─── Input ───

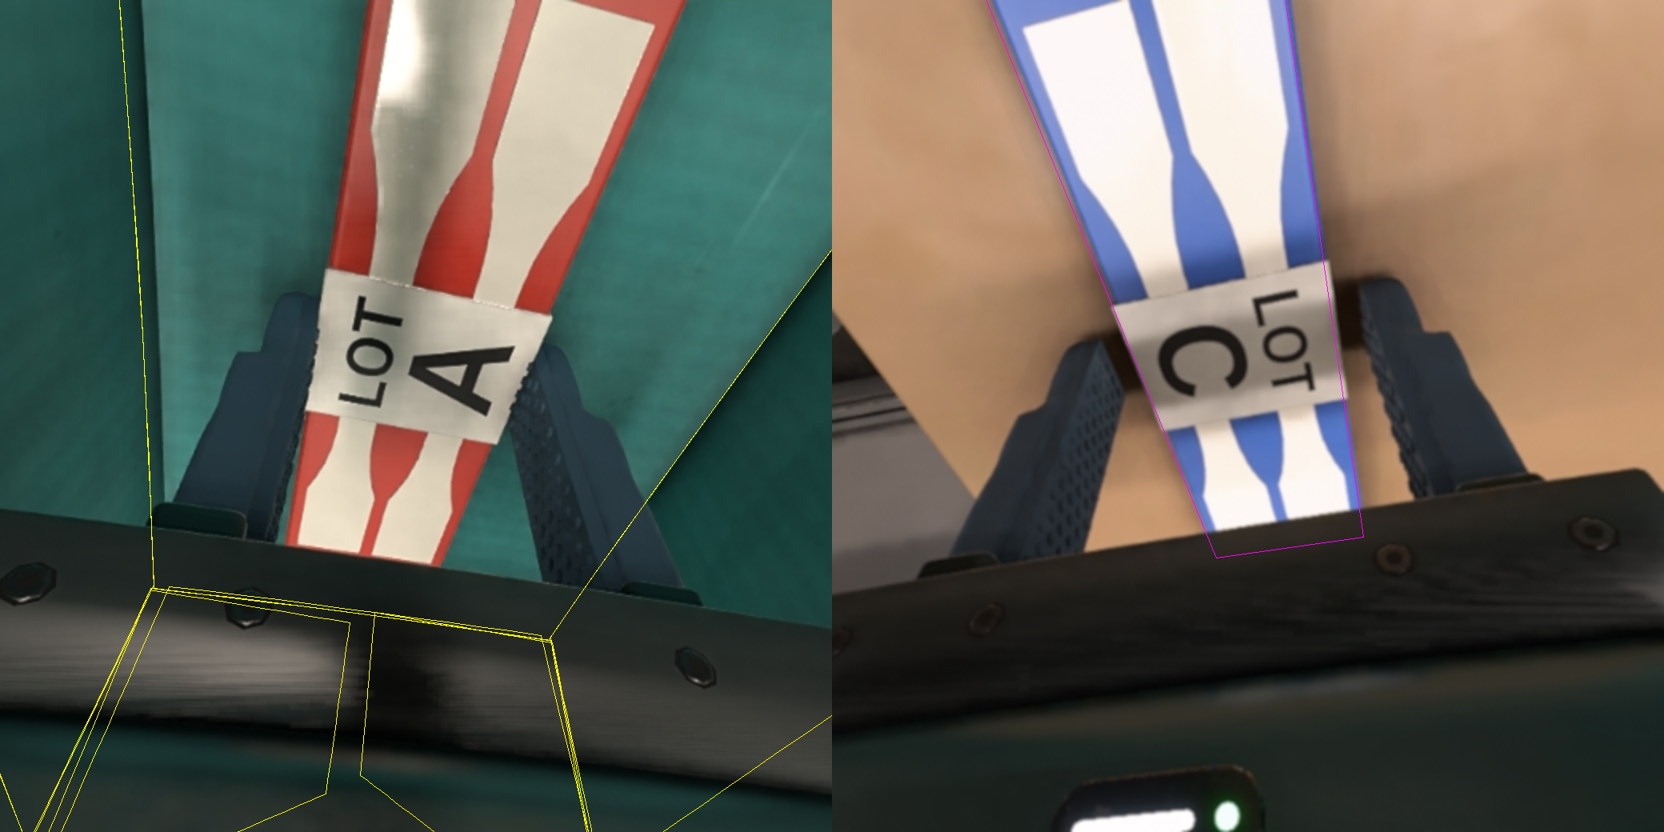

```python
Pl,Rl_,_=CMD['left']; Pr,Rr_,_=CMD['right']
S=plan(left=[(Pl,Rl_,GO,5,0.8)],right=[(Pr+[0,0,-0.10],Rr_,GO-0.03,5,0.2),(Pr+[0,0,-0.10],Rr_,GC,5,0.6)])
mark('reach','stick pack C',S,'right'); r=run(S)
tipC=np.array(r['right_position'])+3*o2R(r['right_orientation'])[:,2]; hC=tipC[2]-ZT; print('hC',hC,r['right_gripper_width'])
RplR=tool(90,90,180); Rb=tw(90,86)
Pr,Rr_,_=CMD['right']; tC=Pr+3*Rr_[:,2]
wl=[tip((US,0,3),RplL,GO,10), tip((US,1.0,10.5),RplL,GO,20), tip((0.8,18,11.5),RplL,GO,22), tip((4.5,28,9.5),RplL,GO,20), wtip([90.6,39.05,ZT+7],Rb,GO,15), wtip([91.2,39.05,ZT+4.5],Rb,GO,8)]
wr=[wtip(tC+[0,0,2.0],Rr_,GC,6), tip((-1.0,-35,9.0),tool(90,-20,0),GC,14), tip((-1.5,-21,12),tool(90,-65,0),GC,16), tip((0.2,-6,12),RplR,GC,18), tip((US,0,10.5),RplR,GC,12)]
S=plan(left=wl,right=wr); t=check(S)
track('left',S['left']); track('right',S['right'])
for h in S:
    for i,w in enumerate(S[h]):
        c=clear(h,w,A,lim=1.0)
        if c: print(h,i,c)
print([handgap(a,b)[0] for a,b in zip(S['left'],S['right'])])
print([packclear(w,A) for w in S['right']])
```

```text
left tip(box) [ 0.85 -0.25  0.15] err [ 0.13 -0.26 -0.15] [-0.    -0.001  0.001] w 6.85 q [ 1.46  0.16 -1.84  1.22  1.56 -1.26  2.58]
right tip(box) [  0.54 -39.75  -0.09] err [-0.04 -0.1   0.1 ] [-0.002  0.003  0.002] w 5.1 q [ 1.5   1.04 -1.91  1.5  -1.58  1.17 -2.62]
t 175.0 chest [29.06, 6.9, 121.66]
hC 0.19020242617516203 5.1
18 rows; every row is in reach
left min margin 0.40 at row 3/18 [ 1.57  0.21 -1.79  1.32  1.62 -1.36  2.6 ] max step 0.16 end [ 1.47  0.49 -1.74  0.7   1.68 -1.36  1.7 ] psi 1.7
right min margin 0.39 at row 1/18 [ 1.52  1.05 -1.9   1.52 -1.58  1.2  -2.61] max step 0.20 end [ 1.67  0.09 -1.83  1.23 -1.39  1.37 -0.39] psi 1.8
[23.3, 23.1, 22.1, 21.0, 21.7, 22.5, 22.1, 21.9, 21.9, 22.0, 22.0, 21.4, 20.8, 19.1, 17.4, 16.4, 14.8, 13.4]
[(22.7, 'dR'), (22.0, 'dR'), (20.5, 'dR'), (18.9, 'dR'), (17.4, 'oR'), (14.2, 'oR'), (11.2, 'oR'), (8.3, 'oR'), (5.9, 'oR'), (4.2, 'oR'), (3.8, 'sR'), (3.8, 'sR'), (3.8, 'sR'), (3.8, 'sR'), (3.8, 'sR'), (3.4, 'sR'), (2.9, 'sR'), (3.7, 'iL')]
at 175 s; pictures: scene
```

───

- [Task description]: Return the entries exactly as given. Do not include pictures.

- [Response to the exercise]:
```python
Pl,Rl_,_=CMD['left']; Pr,Rr_,_=CMD['right']
S=plan(left=[(Pl,Rl_,GO,5,0.8)],right=[(Pr+[0,0,-0.10],Rr_,GO-0.03,5,0.2),(Pr+[0,0,-0.10],Rr_,GC,5,0.6)])
mark('reach','stick pack C',S,'right'); r=run(S)
tipC=np.array(r['right_position'])+3*o2R(r['right_orientation'])[:,2]; hC=tipC[2]-ZT; print('hC',hC,r['right_gripper_width'])
RplR=tool(90,90,180); Rb=tw(90,86)
Pr,Rr_,_=CMD['right']; tC=Pr+3*Rr_[:,2]
wl=[tip((US,0,3),RplL,GO,10), tip((US,1.0,10.5),RplL,GO,20), tip((0.8,18,11.5),RplL,GO,22), tip((4.5,28,9.5),RplL,GO,20), wtip([90.6,39.05,ZT+7],Rb,GO,15), wtip([91.2,39.05,ZT+4.5],Rb,GO,8)]
wr=[wtip(tC+[0,0,2.0],Rr_,GC,6), tip((-1.0,-35,9.0),tool(90,-20,0),GC,14), tip((-1.5,-21,12),tool(90,-65,0),GC,16), tip((0.2,-6,12),RplR,GC,18), tip((US,0,10.5),RplR,GC,12)]
S=plan(left=wl,right=wr); t=check(S)
track('left',S['left']); track('right',S['right'])
for h in S:
    for i,w in enumerate(S[h]):
        c=clear(h,w,A,lim=1.0)
        if c: print(h,i,c)
print([handgap(a,b)[0] for a,b in zip(S['left'],S['right'])])
print([packclear(w,A) for w in S['right']])
```

```text
left tip(box) [ 0.85 -0.25  0.15] err [ 0.13 -0.26 -0.15] [-0.    -0.001  0.001] w 6.85 q [ 1.46  0.16 -1.84  1.22  1.56 -1.26  2.58]
right tip(box) [  0.54 -39.75  -0.09] err [-0.04 -0.1   0.1 ] [-0.002  0.003  0.002] w 5.1 q [ 1.5   1.04 -1.91  1.5  -1.58  1.17 -2.62]
t 175.0 chest [29.06, 6.9, 121.66]
hC 0.19020242617516203 5.1
18 rows; every row is in reach
left min margin 0.40 at row 3/18 [ 1.57  0.21 -1.79  1.32  1.62 -1.36  2.6 ] max step 0.16 end [ 1.47  0.49 -1.74  0.7   1.68 -1.36  1.7 ] psi 1.7
right min margin 0.39 at row 1/18 [ 1.52  1.05 -1.9   1.52 -1.58  1.2  -2.61] max step 0.20 end [ 1.67  0.09 -1.83  1.23 -1.39  1.37 -0.39] psi 1.8
[23.3, 23.1, 22.1, 21.0, 21.7, 22.5, 22.1, 21.9, 21.9, 22.0, 22.0, 21.4, 20.8, 19.1, 17.4, 16.4, 14.8, 13.4]
[(22.7, 'dR'), (22.0, 'dR'), (20.5, 'dR'), (18.9, 'dR'), (17.4, 'oR'), (14.2, 'oR'), (11.2, 'oR'), (8.3, 'oR'), (5.9, 'oR'), (4.2, 'oR'), (3.8, 'sR'), (3.8, 'sR'), (3.8, 'sR'), (3.8, 'sR'), (3.8, 'sR'), (3.4, 'sR'), (2.9, 'sR'), (3.7, 'iL')]
at 175 s; pictures: scene
```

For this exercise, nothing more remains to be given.